Sharek Danielle, Zuley Margarita L, Zhang Janie Yue, Soran Atilla, Ahrendt Gretchen M, Ganott Marie A
1 Radiologic Consultants, Ltd, Greensburg, PA.
AJR Am J Roentgenol. 2015 Apr;204(4):872-7. doi: 10.2214/AJR.14.12743.
The purpose of this study was to compare outcomes of radioactive seed localization (RSL) versus wire localization using surgical margin size, reexcision and reoperation rates, specimen size, radiology resource utilization, and cosmesis as measures.
Patients who underwent RSL before segmental mastectomy from April 1, 2011, to March 1, 2012, for biopsy-proven cancer were selected. Each was matched using tumor size, type, and surgeon to a wire localization control case, resulting in 232 cases. Width of the closest surgical margin, reexcision rate, and reoperation rate were compared as were the ratios of tumor volume to initial surgical specimen volume and tumor volume to all surgically excised volume (including reexcisions and reoperations). Cosmetic outcome was analyzed by comparison of Harvard scores and specimen volume with breast volume. Radiology resource utilization was compared before and after RSL implementation.

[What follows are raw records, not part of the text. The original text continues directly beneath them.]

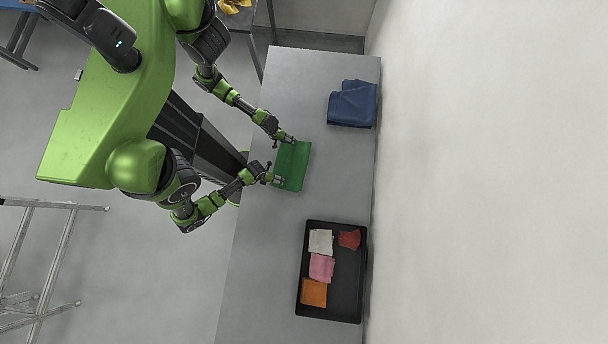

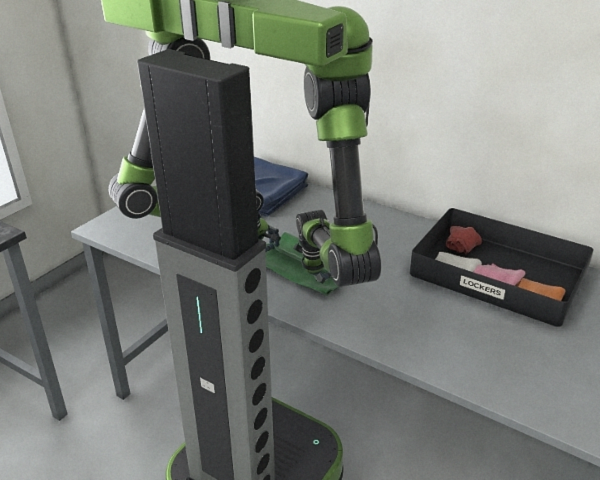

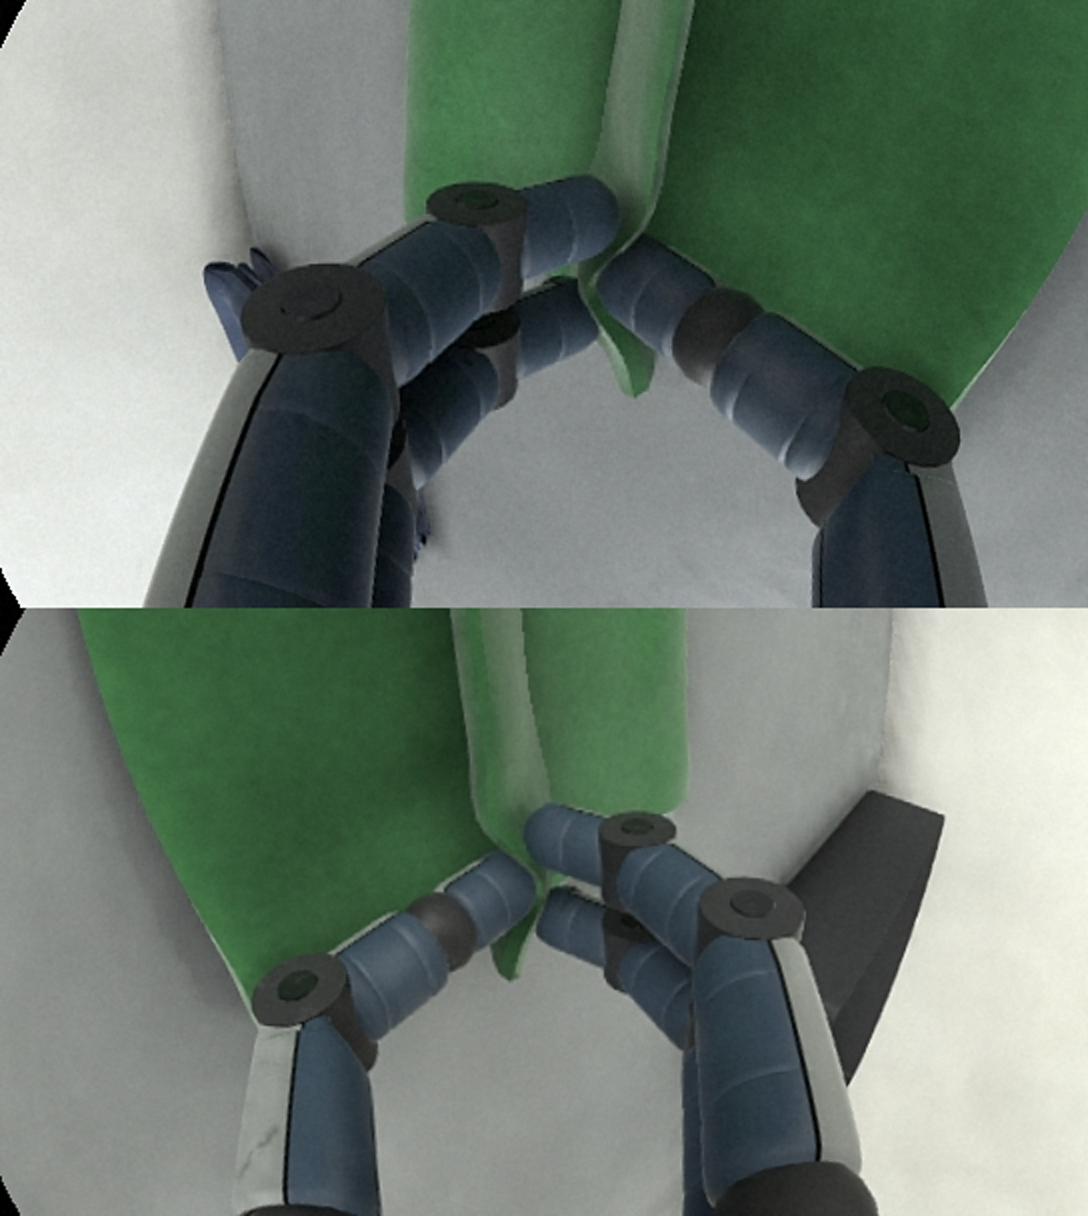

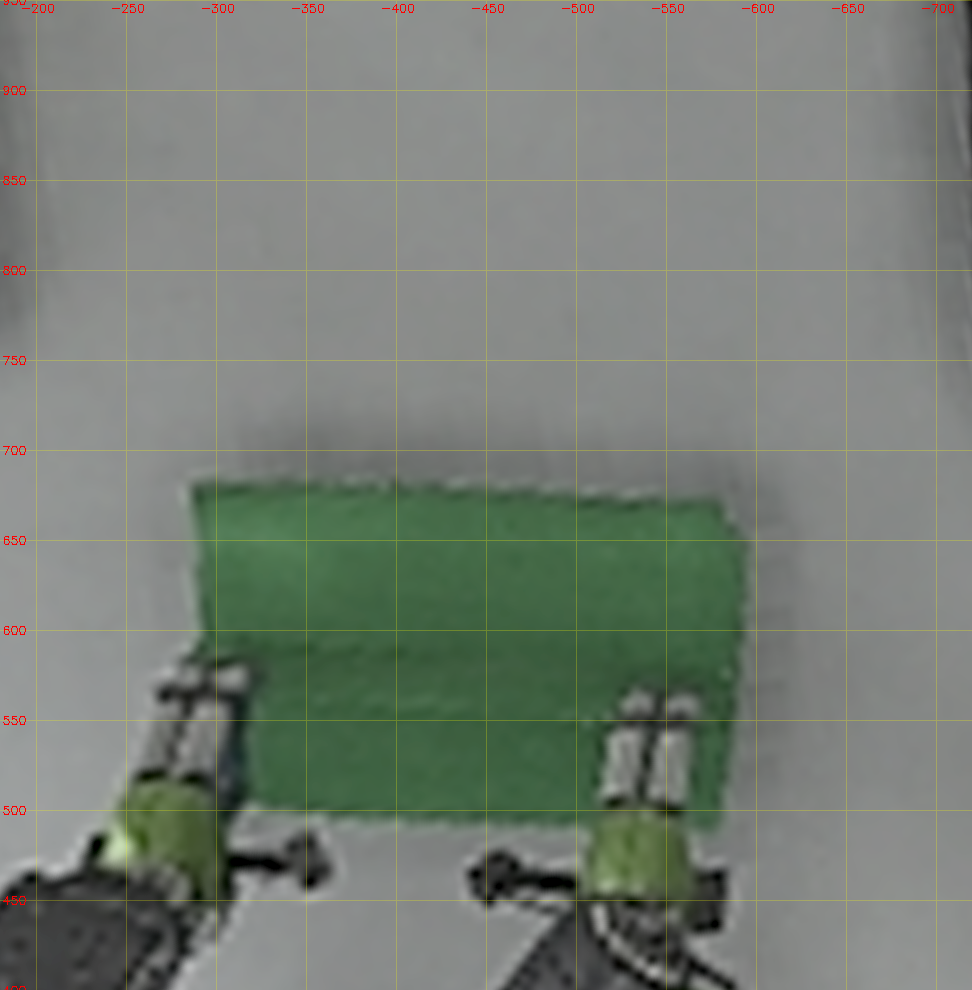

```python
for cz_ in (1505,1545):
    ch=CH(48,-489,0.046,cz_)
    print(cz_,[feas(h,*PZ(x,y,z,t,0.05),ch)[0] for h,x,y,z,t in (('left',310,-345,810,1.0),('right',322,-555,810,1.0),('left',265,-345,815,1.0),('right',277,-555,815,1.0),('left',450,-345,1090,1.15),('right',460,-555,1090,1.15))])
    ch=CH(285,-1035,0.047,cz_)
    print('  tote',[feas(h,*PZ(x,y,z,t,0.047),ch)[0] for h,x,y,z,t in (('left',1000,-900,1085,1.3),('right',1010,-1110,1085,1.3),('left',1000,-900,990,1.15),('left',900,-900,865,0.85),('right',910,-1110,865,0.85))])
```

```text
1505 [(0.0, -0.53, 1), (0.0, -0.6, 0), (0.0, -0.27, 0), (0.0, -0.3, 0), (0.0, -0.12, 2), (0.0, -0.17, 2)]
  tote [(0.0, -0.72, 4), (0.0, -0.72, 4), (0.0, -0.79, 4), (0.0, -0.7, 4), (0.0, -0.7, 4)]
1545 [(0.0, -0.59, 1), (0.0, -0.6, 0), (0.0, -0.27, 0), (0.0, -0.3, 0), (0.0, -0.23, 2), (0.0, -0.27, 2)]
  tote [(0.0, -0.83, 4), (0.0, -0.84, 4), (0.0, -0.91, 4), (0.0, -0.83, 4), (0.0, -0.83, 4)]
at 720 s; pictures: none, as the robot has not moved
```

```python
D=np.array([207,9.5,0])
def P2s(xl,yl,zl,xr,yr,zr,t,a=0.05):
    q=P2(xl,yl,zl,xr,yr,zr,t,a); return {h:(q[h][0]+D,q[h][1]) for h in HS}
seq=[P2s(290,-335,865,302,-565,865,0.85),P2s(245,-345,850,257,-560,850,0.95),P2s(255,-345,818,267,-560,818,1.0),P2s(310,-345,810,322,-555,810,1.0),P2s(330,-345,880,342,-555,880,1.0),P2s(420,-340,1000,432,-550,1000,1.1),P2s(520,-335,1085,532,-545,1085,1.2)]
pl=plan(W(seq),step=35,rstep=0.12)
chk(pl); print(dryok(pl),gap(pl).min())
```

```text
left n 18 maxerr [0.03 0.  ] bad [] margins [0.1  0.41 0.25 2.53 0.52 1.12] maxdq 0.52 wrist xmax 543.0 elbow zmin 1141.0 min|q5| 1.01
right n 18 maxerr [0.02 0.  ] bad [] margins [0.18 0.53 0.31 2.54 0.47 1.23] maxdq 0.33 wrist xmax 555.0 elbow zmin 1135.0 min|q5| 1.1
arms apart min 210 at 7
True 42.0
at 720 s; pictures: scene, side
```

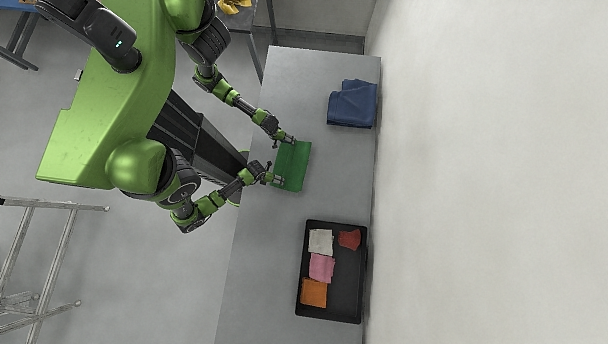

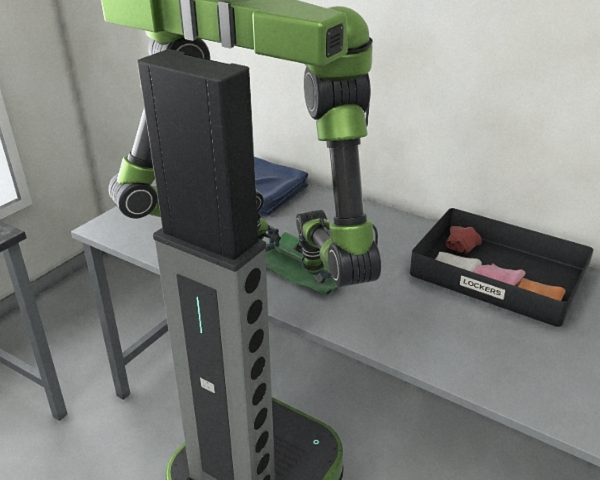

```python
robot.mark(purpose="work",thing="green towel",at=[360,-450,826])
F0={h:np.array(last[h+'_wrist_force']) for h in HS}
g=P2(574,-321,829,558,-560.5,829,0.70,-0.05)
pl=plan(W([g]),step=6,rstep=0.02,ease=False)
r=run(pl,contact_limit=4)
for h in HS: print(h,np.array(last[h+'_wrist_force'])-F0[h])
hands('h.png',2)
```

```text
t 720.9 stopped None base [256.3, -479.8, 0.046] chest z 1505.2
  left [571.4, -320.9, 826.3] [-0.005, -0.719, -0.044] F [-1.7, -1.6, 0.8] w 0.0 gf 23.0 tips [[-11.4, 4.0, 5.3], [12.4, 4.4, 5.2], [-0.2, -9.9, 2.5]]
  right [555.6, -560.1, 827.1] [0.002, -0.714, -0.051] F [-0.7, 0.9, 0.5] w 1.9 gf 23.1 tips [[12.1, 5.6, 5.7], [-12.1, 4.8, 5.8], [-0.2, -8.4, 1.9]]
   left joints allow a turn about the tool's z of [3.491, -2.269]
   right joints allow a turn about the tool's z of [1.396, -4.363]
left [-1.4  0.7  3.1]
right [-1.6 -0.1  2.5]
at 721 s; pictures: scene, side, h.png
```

No significant differences between methods were found in closest surgical margin (RSL mean, 0.45 cm; wire localization mean, 0.45 cm; p=0.972), reexcision rate (RSL mean, 21.1%; wire localization mean, 26.3%; p=0.360), reoperation rate (RSL, 11.4%; wire localization, 12.7%; p=0.841), ratio of the tumor volume to initial surgical specimen volume (RSL mean, 0.027; wire localization mean, 0.028; p=0.886), ratio of the tumor volume to total volume resected (RSL mean, 0.024; wire localization mean, 0.024; p=0.997), or in clinical or computed cosmesis scores (clinical p=0.5; calculated p=0.060). There was a 34% increase in scheduled biopsy slot utilization, 50% savings in time spent scheduling, and a 4.1-day average decrease in biopsy wait time after RSL institution.
RSL is an acceptable alternative to wire localization and offers significant improvements in workflow.
本研究旨在以手术切缘大小、再次切除率和再次手术率、标本大小、放射学资源利用情况及美容效果作为衡量指标,比较放射性种子定位(RSL)与金属丝定位的效果。
选取2011年4月1日至2012年3月1日期间在节段性乳房切除术前接受RSL且活检证实为癌症的患者。根据肿瘤大小、类型和外科医生,将每例患者与金属丝定位对照病例进行匹配,共得到232例病例。比较最接近手术切缘的宽度、再次切除率和再次手术率,以及肿瘤体积与初始手术标本体积的比值和肿瘤体积与所有手术切除体积(包括再次切除和再次手术)的比值。通过比较哈佛评分和标本体积与乳房体积来分析美容效果。比较实施RSL前后的放射学资源利用情况。
两种方法在最接近手术切缘(RSL平均值为0.45厘米;金属丝定位平均值为0.45厘米;p = 0.972)、再次切除率(RSL平均值为21.1%;金属丝定位平均值为26.3%;p = 0.360)、再次手术率(RSL为11.4%;金属丝定位为12.7%;p = 0.841)、肿瘤体积与初始手术标本体积的比值(RSL平均值为0.027;金属丝定位平均值为0.028;p = 0.886)、肿瘤体积与总切除体积的比值(RSL平均值为0.024;金属丝定位平均值为0.024;p = 0.997)或临床或计算机美容评分(临床p = 0.5;计算得出p = 0.060)方面均未发现显著差异。实施RSL后,预定活检时段的利用率提高了34%,安排时间节省了50%,活检等待时间平均缩短了4.1天。
RSL是金属丝定位的可接受替代方法,并且在工作流程方面有显著改进。